This question arises from the context of computing the distribution of total execution time with an underlying graph of tree. For instance, we can model the execution times of all the nodes on the graph by independent random variables whose distributions come from a certain parametrized family, such as the normal distributions. Then the total execution time can be modeled as the maximum and sum of these random variables. The cdf of the maximum of two independent distributions is the product of their cdfs, whereas the pdf of the sum of two independent distributions is the convolution of their respective pdfs.
Update: explanation of notation. $F:\mathbb{R}_+ \to [0,1]$ is a smooth cumulative distribution function. Thus it is non-decreasing. Examples include $F(x) = 1- e^{-\lambda x}$, the cdf of an exponential random variable of parameter $\lambda$.
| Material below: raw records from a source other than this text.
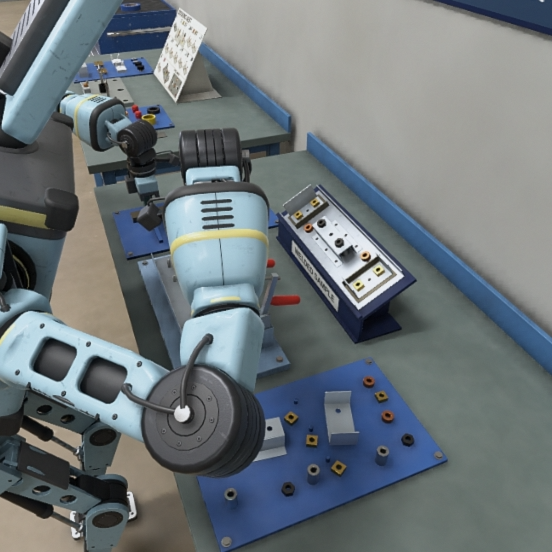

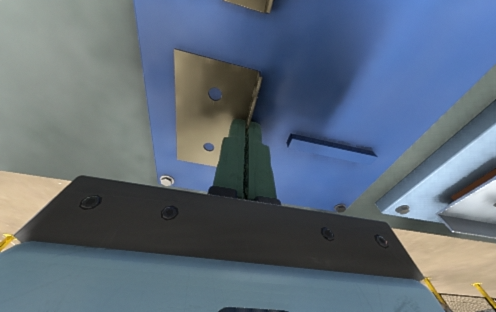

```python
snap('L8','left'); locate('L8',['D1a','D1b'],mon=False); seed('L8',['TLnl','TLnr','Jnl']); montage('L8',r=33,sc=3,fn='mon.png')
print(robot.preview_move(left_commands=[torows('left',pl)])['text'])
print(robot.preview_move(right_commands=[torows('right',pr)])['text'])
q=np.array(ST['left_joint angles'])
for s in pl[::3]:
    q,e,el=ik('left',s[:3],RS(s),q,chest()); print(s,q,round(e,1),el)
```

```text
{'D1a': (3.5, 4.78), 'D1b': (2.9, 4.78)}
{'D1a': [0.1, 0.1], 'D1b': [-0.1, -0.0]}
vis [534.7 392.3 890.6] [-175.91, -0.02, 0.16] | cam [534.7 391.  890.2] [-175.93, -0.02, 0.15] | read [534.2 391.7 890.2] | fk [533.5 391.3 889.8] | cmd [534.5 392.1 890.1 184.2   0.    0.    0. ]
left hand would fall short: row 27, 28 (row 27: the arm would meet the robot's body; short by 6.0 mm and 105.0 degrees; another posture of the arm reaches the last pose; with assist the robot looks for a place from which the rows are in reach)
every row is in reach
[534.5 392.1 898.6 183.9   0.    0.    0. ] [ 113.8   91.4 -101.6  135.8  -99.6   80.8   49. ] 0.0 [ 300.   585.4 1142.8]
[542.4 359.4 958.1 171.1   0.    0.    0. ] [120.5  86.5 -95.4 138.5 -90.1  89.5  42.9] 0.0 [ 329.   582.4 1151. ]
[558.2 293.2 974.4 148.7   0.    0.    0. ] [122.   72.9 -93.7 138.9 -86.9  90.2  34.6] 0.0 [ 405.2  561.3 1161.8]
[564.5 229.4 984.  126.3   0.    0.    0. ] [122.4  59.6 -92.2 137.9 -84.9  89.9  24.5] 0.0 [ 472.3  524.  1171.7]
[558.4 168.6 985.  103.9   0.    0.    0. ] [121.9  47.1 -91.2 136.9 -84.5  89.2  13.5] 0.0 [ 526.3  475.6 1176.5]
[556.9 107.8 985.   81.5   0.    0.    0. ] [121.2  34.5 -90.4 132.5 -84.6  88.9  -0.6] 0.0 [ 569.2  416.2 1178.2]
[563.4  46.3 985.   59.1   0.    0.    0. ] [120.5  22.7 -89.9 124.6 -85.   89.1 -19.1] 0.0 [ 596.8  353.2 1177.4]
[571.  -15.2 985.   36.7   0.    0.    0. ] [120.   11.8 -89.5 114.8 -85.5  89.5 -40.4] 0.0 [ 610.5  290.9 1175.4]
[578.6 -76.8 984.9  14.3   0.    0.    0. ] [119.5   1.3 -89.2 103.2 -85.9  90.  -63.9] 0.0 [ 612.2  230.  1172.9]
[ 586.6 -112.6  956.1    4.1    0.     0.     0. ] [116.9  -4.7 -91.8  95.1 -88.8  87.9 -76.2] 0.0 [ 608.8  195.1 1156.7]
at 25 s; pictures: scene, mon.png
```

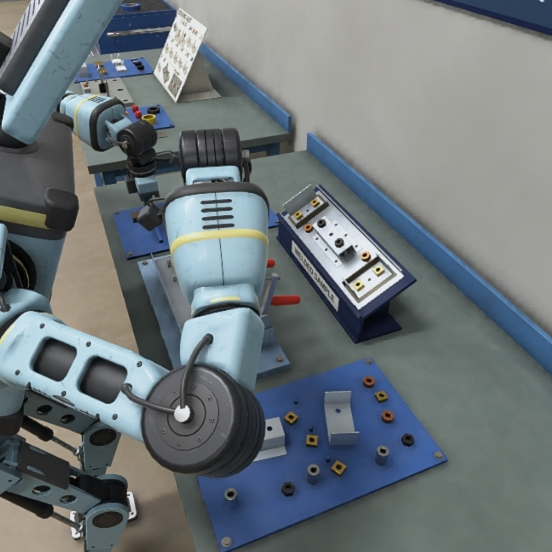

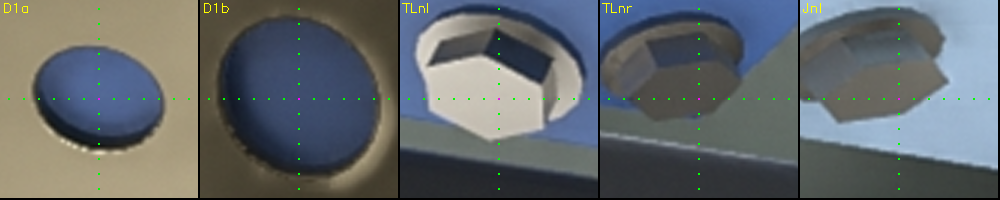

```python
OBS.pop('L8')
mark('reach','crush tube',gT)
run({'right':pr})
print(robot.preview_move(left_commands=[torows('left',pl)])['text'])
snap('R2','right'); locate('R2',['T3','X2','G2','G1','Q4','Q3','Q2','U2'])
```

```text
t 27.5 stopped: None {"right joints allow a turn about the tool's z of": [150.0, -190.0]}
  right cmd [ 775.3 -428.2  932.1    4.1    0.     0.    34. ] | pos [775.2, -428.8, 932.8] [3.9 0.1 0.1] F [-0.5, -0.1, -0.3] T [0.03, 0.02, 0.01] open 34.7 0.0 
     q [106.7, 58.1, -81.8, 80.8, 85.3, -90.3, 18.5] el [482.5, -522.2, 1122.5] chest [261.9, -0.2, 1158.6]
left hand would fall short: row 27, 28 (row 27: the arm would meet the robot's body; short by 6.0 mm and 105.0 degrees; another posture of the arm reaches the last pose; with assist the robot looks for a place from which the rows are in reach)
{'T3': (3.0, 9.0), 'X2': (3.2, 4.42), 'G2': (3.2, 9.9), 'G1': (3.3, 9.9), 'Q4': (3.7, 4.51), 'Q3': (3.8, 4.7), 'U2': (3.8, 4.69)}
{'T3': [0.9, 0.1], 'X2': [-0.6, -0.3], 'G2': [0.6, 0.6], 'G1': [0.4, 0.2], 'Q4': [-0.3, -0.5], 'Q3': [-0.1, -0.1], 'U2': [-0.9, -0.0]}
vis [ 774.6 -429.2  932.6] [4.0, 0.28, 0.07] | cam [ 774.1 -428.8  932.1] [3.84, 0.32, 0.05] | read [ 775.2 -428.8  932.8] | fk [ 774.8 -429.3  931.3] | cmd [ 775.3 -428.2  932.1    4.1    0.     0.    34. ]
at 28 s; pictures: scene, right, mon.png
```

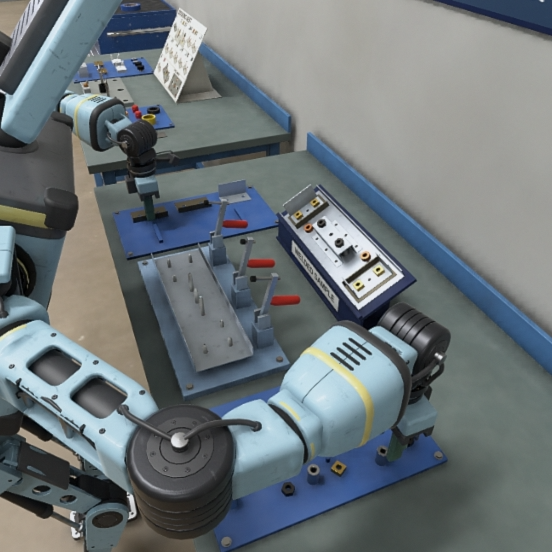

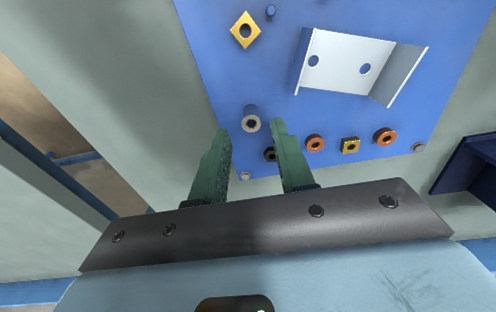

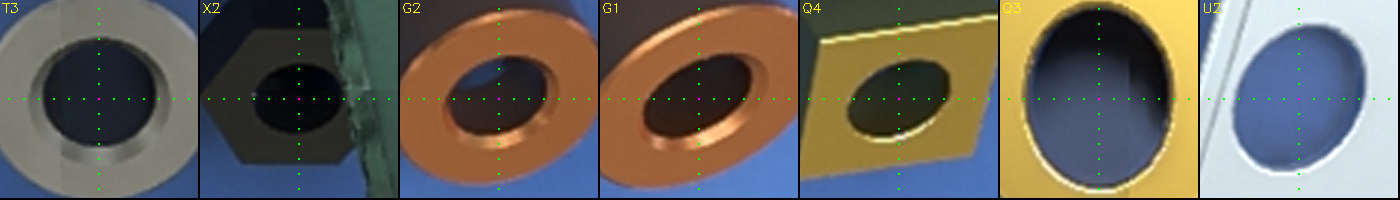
By $F^2$ I simply mean the square of $F$; $F'$ stands for the derivative of $F$ with respective to its only variable. $(F \ast F)(x):= \int_{-\infty}^\infty F(t) F(x-t) dt$ is the convolution of $F$ with itself. Furthermore $F^{\ast k} = F \ast F \ast \ldots \ast F$ for $k$ times. I am implicitly assuming $k$ is an integer, but if $F$ comes from a continuously parametrized family, such as the Gaussians, then even non-rational $k$ makes sense.